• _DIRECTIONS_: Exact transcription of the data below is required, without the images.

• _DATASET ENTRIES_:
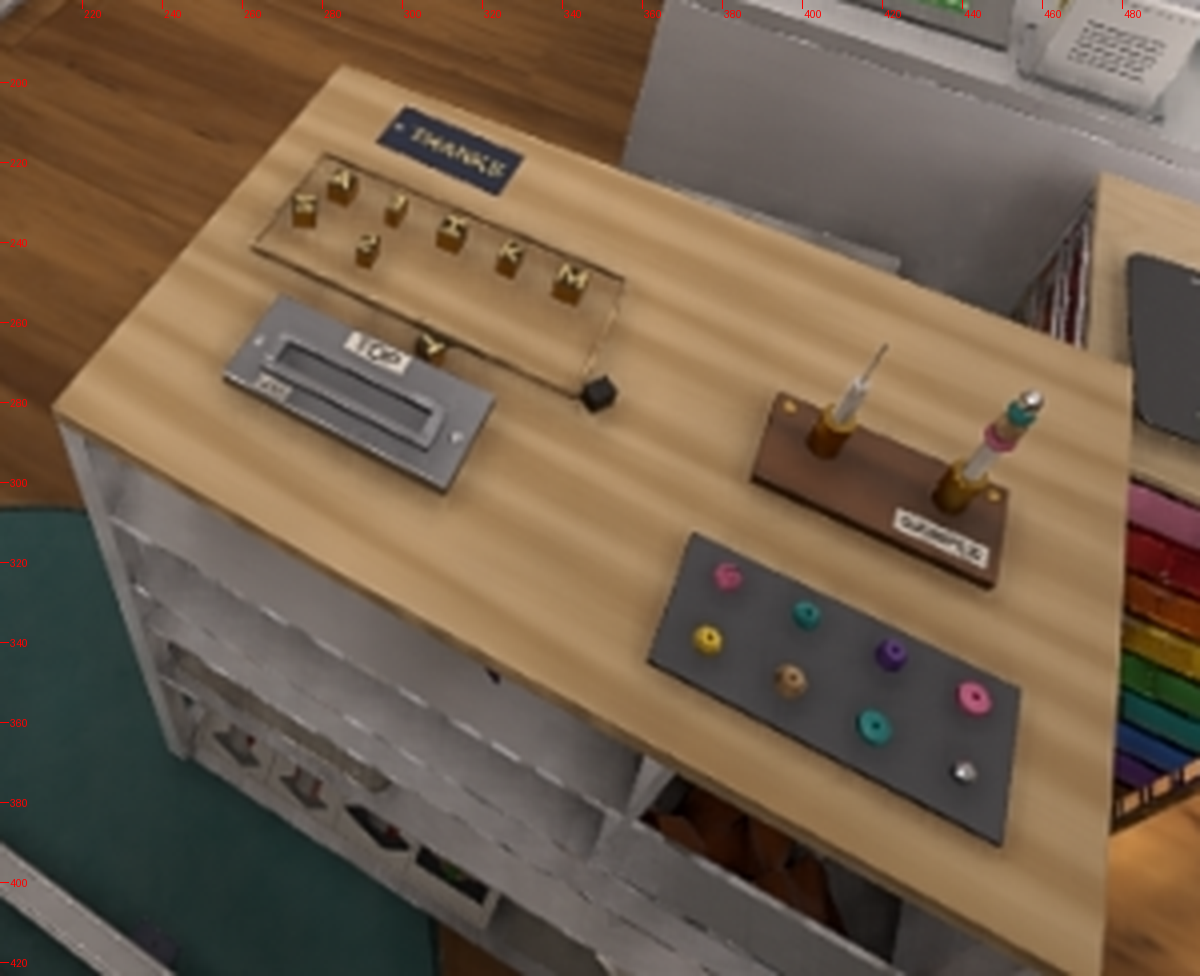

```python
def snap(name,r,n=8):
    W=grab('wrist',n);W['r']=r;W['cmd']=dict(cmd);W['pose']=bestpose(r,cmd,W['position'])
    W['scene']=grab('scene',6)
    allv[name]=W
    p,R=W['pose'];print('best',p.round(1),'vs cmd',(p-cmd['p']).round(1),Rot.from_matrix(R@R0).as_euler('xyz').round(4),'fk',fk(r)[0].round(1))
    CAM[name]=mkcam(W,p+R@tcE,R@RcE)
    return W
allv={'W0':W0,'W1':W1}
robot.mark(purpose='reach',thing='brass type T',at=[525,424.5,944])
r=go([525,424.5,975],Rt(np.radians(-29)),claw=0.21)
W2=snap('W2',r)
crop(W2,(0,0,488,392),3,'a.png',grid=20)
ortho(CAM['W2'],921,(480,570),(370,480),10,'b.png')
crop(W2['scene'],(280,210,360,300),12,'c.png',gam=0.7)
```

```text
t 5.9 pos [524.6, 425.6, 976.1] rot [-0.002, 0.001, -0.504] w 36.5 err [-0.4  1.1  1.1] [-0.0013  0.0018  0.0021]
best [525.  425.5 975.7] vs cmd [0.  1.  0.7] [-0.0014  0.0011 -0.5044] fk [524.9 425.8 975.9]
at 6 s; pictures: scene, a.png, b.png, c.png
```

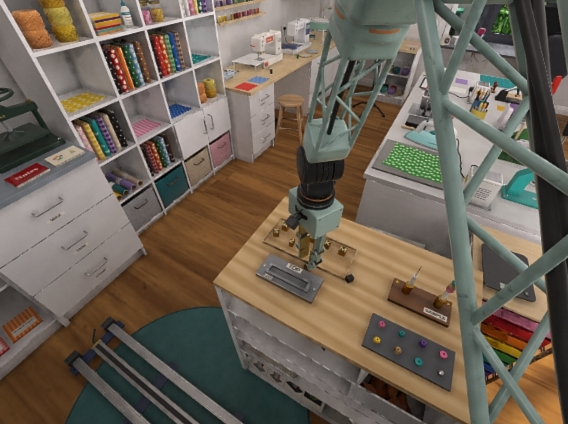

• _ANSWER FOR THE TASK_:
```python
def snap(name,r,n=8):
    W=grab('wrist',n);W['r']=r;W['cmd']=dict(cmd);W['pose']=bestpose(r,cmd,W['position'])
    W['scene']=grab('scene',6)
    allv[name]=W
    p,R=W['pose'];print('best',p.round(1),'vs cmd',(p-cmd['p']).round(1),Rot.from_matrix(R@R0).as_euler('xyz').round(4),'fk',fk(r)[0].round(1))
    CAM[name]=mkcam(W,p+R@tcE,R@RcE)
    return W
allv={'W0':W0,'W1':W1}
robot.mark(purpose='reach',thing='brass type T',at=[525,424.5,944])
r=go([525,424.5,975],Rt(np.radians(-29)),claw=0.21)
W2=snap('W2',r)
crop(W2,(0,0,488,392),3,'a.png',grid=20)
ortho(CAM['W2'],921,(480,570),(370,480),10,'b.png')
crop(W2['scene'],(280,210,360,300),12,'c.png',gam=0.7)
```

```text
t 5.9 pos [524.6, 425.6, 976.1] rot [-0.002, 0.001, -0.504] w 36.5 err [-0.4  1.1  1.1] [-0.0013  0.0018  0.0021]
best [525.  425.5 975.7] vs cmd [0.  1.  0.7] [-0.0014  0.0011 -0.5044] fk [524.9 425.8 975.9]
at 6 s; pictures: scene, a.png, b.png, c.png
```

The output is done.